Negative tilt reaches late 2022 levels

For months now, bitcoin has followed a frustratingly familiar pattern for bulls: seemingly overcorrelated with the Nasdaq 100 when that stock metric goes down, but losing almost all correlation when the main tech index goes up.

This week was no exception, with the Nasdaq falling 2% on Thursday and Bitcoin plunging twice as much. Friday then saw a modest rally for tech stocks, one that Bitcoin failed to match.

Heading into the final six weeks of 2025, the Nasdaq 100’s year-to-date gains now stand at 20%, while bitcoin is barely in the green, up just 3%.

A reflection of asymmetry

What’s happening, according to a report this week from Wintermute’s Jasper De Maere, is not a loss of correlation with the Nasdaq 100, which remains elevated at around 0.8.

“This is not a break in correlation, but a reflection of an asymmetry, of the uneven way in which BTC responds to risk,” De Maere said. “When stocks rebound, the reaction of BTC is muted. When they are sold, BTC tends to move more sharply in the same direction.”

De Maere measures this through a “performance bias,” with the “positive bias” being bitcoin outperforming in a risk environment and the “negative bias” being bitcoin lagging in a risk-free environment.

Anyone paying attention will not be surprised to learn that skewness has been solidly negative for some time.

In attempting to put a number on this figure, Da Maere plotted the percentage of days on a rolling 365-day basis that BTC experienced a positive performance gap against the Nasdaq.

What he found was that it fell to levels not seen since the bottom of the last major bear market in late 2022.

Negative Asymmetry Reaches End-2022 Levels (Wintermute)

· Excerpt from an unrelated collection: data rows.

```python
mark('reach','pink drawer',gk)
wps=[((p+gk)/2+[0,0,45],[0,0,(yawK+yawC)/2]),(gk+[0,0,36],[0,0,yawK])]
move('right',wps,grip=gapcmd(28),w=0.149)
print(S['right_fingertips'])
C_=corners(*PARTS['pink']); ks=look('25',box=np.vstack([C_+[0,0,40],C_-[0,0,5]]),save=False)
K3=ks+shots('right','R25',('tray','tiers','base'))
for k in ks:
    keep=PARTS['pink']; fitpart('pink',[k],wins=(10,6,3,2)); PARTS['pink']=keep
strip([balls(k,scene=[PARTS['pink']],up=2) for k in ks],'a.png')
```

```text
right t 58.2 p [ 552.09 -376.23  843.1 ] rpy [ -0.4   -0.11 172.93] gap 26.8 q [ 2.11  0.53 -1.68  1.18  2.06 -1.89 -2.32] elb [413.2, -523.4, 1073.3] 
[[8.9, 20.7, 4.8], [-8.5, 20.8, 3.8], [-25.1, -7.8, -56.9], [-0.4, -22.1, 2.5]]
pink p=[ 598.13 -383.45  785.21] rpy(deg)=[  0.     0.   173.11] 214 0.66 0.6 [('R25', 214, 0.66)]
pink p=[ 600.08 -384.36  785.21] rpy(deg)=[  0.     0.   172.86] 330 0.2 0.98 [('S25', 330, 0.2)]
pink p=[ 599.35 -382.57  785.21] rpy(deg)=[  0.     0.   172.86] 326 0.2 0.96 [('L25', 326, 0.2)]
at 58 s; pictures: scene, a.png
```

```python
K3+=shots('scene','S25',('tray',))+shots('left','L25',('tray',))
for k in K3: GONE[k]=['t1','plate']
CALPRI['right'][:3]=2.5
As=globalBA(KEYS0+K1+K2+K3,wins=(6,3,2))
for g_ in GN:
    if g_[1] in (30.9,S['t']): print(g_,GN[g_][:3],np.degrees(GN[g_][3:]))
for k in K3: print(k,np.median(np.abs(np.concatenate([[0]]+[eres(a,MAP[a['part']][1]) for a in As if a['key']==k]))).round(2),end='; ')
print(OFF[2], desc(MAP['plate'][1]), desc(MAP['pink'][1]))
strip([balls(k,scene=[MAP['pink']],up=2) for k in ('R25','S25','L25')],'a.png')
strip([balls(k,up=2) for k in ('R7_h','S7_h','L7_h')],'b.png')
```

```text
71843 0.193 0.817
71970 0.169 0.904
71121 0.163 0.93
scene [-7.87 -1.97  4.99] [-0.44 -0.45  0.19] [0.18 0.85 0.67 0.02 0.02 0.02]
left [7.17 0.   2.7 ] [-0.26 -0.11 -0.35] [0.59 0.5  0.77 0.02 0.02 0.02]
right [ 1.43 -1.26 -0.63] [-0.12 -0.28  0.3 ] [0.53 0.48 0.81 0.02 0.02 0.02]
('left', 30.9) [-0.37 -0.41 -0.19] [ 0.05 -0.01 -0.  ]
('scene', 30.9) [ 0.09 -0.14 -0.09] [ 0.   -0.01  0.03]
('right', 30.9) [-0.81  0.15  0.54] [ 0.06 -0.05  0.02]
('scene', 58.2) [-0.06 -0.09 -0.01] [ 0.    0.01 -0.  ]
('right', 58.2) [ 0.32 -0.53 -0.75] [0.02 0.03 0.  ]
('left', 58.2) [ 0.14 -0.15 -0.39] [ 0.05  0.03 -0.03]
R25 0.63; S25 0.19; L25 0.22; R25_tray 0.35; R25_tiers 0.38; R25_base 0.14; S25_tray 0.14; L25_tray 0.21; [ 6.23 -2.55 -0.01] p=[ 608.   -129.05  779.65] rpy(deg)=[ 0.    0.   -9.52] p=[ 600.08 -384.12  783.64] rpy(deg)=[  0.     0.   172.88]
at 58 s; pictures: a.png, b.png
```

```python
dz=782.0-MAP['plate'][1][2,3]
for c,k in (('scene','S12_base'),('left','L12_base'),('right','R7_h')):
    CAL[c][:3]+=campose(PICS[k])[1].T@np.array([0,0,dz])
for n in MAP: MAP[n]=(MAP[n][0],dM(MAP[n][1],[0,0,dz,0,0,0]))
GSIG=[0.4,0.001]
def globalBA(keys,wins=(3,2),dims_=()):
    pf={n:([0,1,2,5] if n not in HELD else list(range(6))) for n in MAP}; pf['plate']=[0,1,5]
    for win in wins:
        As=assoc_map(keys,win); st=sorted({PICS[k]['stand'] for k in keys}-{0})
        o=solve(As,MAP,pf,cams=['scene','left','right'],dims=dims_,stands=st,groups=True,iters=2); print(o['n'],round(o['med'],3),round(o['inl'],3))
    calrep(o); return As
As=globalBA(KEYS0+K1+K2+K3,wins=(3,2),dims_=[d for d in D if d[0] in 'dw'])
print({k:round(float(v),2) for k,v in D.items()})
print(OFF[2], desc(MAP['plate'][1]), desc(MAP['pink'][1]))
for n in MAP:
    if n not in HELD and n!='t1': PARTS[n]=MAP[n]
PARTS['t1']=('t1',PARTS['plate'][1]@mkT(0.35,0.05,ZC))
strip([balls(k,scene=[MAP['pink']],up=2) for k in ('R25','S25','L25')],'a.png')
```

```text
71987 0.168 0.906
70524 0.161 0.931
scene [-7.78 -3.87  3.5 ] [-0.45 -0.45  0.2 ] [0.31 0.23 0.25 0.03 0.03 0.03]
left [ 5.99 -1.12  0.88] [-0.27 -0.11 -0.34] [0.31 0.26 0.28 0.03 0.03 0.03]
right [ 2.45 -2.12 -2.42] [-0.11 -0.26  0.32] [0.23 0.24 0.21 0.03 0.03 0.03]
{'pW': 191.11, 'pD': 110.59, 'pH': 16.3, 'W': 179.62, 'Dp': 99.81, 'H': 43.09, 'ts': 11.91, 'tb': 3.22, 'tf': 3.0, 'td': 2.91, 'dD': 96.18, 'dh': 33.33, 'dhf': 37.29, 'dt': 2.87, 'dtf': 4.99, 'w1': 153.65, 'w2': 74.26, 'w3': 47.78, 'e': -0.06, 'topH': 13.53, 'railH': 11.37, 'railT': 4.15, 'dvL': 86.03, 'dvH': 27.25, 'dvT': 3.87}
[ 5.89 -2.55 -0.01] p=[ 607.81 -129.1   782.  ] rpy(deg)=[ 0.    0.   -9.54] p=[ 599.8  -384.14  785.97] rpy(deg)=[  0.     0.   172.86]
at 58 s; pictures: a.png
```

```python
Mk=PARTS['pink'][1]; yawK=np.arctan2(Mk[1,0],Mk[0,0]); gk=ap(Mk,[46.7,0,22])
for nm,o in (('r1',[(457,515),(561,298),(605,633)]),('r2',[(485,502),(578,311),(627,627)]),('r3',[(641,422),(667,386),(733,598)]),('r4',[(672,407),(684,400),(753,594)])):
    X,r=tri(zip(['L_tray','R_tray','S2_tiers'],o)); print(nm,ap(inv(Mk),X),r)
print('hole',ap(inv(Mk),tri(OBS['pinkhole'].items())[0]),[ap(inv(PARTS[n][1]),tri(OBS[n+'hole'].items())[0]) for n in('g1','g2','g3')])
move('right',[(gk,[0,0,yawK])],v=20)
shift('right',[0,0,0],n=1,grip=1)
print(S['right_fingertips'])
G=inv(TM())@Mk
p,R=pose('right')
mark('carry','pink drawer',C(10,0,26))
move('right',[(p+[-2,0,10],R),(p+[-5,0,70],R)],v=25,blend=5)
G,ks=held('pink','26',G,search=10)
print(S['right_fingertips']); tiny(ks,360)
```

Why so bad? Da Maere suggests a loss of sanity for bitcoin, as the speculative appetites of institutional and retail investors have been quite satisfied by the stocks. There are also liquidity concerns, as ETF inflows have slowed, stablecoin issuance has plateaued, and market depth on exchanges still remains below early 2024 levels.

Hopeful outlook

“Historically, this type of negative asymmetry does not appear near the highs but rather near the lows,” Da Maere concluded. “When BTC falls more sharply on days when stocks are bad than if it rises on good days, this generally signals exhaustion, not strength.”

“The current asymmetry in BTC/Nasdaq performance suggests that BTC investors are somewhat exhausted and have been for some time.”